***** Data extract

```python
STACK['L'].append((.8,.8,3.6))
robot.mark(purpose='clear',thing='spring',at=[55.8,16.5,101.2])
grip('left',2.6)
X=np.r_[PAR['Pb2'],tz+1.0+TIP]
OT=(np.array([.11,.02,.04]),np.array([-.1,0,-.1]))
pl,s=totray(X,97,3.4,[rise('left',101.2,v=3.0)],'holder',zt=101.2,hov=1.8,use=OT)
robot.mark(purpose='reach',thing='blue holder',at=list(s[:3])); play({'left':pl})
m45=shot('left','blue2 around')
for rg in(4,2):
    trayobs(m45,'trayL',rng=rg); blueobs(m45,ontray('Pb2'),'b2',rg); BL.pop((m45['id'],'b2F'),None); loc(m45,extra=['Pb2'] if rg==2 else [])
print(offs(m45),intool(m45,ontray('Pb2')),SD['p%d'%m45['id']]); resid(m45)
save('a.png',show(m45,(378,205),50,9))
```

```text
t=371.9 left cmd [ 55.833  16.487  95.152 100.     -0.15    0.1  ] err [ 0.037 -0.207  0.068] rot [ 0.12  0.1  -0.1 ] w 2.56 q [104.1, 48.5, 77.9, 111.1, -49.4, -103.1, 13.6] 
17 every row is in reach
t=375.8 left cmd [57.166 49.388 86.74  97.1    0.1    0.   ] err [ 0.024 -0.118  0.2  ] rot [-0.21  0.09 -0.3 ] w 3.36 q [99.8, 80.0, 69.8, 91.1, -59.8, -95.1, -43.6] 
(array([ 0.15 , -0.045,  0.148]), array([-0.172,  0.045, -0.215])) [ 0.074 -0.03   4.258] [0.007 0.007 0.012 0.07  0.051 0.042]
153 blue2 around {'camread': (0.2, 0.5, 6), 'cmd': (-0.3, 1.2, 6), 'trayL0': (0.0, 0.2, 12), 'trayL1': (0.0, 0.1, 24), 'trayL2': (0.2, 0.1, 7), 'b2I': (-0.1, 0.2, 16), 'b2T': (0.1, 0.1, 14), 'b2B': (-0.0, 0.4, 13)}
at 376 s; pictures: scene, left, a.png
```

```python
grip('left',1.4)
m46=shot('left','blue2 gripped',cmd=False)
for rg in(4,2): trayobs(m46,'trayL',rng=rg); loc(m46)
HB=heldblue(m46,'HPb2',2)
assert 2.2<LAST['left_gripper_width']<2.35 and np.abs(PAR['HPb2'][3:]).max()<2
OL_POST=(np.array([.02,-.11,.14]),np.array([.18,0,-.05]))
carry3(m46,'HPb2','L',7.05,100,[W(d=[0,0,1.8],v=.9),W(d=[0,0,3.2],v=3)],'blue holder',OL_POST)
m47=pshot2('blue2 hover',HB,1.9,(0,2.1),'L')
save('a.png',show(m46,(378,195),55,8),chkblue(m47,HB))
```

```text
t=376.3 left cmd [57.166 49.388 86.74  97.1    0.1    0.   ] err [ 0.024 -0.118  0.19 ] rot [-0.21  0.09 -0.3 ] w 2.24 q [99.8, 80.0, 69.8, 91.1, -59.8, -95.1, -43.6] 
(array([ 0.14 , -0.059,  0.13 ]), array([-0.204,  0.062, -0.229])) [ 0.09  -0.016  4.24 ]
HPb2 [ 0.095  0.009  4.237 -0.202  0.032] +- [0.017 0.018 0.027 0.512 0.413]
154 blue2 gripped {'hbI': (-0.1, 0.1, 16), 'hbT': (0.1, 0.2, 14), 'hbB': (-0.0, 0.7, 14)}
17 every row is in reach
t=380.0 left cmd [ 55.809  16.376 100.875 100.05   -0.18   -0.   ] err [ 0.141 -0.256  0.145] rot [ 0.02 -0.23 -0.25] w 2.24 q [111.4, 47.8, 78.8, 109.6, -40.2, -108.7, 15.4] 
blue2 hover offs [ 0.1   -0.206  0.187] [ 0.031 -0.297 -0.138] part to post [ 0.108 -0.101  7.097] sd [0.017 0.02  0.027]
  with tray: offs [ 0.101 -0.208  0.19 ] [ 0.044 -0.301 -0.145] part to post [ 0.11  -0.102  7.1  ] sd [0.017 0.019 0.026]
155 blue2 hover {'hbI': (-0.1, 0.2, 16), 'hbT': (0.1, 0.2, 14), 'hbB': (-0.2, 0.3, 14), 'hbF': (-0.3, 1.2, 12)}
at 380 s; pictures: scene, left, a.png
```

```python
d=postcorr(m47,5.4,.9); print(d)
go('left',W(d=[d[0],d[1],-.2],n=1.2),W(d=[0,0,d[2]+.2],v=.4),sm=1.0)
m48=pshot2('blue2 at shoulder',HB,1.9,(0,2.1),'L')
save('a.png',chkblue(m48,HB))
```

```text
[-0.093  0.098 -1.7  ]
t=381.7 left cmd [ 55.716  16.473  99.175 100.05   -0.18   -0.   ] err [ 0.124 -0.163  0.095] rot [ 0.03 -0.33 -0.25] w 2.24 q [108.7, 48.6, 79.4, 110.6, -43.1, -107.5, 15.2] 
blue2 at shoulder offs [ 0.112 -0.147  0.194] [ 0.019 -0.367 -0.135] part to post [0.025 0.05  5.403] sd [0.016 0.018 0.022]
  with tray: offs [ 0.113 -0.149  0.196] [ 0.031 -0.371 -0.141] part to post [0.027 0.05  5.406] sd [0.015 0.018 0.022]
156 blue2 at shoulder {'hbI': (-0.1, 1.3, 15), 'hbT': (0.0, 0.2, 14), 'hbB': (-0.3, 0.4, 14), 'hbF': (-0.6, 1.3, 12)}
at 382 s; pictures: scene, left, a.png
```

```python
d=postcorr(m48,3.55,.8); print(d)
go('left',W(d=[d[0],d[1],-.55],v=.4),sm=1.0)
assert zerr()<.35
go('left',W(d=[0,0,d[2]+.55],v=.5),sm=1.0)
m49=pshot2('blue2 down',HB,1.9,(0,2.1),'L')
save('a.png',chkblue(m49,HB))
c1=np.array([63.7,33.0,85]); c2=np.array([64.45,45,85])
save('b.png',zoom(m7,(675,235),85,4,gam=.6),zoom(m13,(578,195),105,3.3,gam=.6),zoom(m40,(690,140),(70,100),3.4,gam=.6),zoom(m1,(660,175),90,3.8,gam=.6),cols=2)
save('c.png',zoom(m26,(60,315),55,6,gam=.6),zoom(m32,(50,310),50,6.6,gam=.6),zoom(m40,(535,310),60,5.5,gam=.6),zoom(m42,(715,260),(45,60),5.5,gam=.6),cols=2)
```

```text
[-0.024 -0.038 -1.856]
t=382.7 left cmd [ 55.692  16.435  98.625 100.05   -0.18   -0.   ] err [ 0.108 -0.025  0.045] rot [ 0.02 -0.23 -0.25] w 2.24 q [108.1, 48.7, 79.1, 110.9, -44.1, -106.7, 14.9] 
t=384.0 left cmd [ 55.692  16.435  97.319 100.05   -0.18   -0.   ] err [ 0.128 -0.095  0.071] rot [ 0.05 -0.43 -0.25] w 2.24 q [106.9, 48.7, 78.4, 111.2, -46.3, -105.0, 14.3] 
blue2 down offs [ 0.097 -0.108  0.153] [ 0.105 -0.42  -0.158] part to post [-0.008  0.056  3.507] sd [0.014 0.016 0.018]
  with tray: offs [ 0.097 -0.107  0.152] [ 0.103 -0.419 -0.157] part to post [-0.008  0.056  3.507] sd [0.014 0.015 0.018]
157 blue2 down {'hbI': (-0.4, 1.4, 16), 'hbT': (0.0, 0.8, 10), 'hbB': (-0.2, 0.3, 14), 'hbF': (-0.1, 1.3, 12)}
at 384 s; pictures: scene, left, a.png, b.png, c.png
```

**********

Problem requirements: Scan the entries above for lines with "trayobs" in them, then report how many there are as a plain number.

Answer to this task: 2